Lost Abbey’s array of barrel-aged beers were paired with all sorts of delicacies: a blonde sour ale aged for two years in wine barrels paired with seared duck breast; Veritas 020, an oak and bourbon barrel aged ale aged with cherries and boysenberries, alongside charred octopus; a Belgian quad aged over four years in bourbon barrels with braised swordfish. I also walked out with two bottles of the supremely-limited Veritas. It's a tough life for a beer writer.
Fall Brewing Company
In the morning of my last day in San Diego, I decided to head up to Fall Brewing Co., which is located on an otherwise residential street in North Park. It’s got ample outdoor space for food trucks and thirsty customers. Time limited me to one beer at one of my most highly anticipated stops.. As a believer that people will mostly steer you in the right direction, I asked the person in front of me to recommend me the best Fall beer.

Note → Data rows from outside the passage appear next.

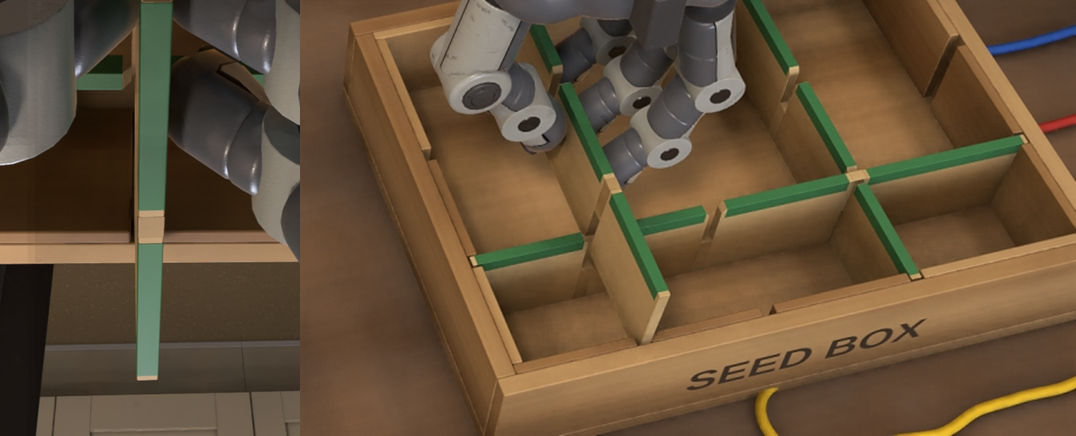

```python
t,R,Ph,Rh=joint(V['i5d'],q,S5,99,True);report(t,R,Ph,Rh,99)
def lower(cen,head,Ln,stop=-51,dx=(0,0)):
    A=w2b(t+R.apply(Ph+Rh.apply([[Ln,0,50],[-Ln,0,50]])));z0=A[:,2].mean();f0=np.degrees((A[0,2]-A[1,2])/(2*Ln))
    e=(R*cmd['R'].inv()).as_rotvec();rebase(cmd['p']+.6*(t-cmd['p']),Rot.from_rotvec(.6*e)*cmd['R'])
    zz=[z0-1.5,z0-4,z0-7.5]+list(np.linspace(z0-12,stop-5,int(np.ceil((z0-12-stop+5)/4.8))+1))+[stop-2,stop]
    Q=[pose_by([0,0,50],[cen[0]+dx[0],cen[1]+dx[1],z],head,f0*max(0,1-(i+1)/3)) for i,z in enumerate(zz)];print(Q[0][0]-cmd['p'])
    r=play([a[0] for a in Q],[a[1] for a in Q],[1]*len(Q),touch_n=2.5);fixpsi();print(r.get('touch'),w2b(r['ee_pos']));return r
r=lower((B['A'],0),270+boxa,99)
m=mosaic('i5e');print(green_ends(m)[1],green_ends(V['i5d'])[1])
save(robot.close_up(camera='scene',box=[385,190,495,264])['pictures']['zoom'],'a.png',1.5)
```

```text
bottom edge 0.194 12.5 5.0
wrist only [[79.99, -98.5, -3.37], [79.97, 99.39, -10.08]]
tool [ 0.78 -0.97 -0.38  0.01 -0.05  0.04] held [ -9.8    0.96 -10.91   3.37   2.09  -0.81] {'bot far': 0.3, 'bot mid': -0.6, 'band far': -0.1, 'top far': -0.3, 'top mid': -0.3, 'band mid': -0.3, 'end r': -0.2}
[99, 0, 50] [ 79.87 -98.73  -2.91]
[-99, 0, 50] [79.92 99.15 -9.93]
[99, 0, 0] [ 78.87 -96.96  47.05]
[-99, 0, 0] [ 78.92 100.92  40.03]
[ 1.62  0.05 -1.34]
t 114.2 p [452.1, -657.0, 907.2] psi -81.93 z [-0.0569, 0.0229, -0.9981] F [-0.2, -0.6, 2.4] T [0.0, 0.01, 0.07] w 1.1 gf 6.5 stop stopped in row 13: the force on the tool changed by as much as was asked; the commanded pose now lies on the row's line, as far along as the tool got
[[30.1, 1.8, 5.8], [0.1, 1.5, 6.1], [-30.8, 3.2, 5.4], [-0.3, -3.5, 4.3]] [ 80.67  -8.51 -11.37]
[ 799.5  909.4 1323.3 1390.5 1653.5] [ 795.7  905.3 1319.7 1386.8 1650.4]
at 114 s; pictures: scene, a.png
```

“I like the IPA,” he said.
“Okay, so that’s what they’re known for? Sold,” I love a good west coast IPA.
“Well, I really like the pilsner too. A lot of people do,” he replied.
I considered this a better option than the hefty ABV of an IPA. He turned around yet again.
“If you like stouts, they have a really good one here,” he said.
Apparently everything here is good. That’s a great sign.
“Maybe that’s the move,” I told him.
After a couple moments consideration, he turned again.
“I don’t know, man,” he started. “That stout is really good, but it’s also on nitro and if you like nitro beers, that’s the one to get.”
Ultimately, I decided on the nitro 2 a.m. Bike Ride, a stout with vanilla and coffee. At 4.6%, this beer was delicious: easy-drinking, soft notes of chocolate, chewy mouthfeel. Proof you don’t need a high ABV to make a wonderful stout.
The highlight of my last day in San Diego was a visit to the Knotty Barrel downtown. Knotty Barrel bills itself as a “laid back gastro-pub” with over 100 beers on tap and locally-sourced food. I’m there to drink Green Flash beer and pair it with smoked meats at the 9th Annual Green Flash Smokeout. Inside, there’s a group of New York Giants fans enduring their team getting thrashed. Outside on the patio, Green Flash and their acquired Alpine Brewing Co. beers occupy every tap. There’s a man continually shucking oysters. Someone is manning the smoker, which, essentially means he’s standing in front of a grill with a beer, checking the progress of the meat every so often.
It’s a city known for hops, but the beer that piqued my interest most was Divine Sauvage, a Belgian Tripel aged in red wine barrels. It’s also brewed with brettanomyces, so the end result is a funky beer with a bit of spice. The red wine added a bit of tannic aftertaste. My second beer was Alpine’s American IPA Windows Up. We see a bit of Alpine distribution out east, but, to reiterate, it’s a different experience at the source.
Is San Diego America’s best beer city? I don’t know.
There are reasons to come and drink Stone, AleSmith, and Lost Abbey at the source. It is a more pleasurable drinking experience. To drink beers from Bagby, Second Chance, and Fall, there’s only one way to do it: Go to San Diego. In the end, it is difficult to give the distinction of best beer city to anyone. In San Diego, there are so many reasons to visit: Fish tacos paired with textbook beautiful weather and picture-perfect scenery, to start.. It seems almost unfair that their beer is also in discussions for yet another accolade. With that said, maybe it’s best we throw away this debate for the rest of time. There’s no best. We’ve got it so good in America, beer-wise. San Diego is no different. Sit by the beach, have a fish taco, have a beer, and just enjoy the view.
Editor’s note: Matt Osgood was part of a press junket to cover San Diego Beer Week. Travel accommodations were provided by the San Diego Board of Tourism.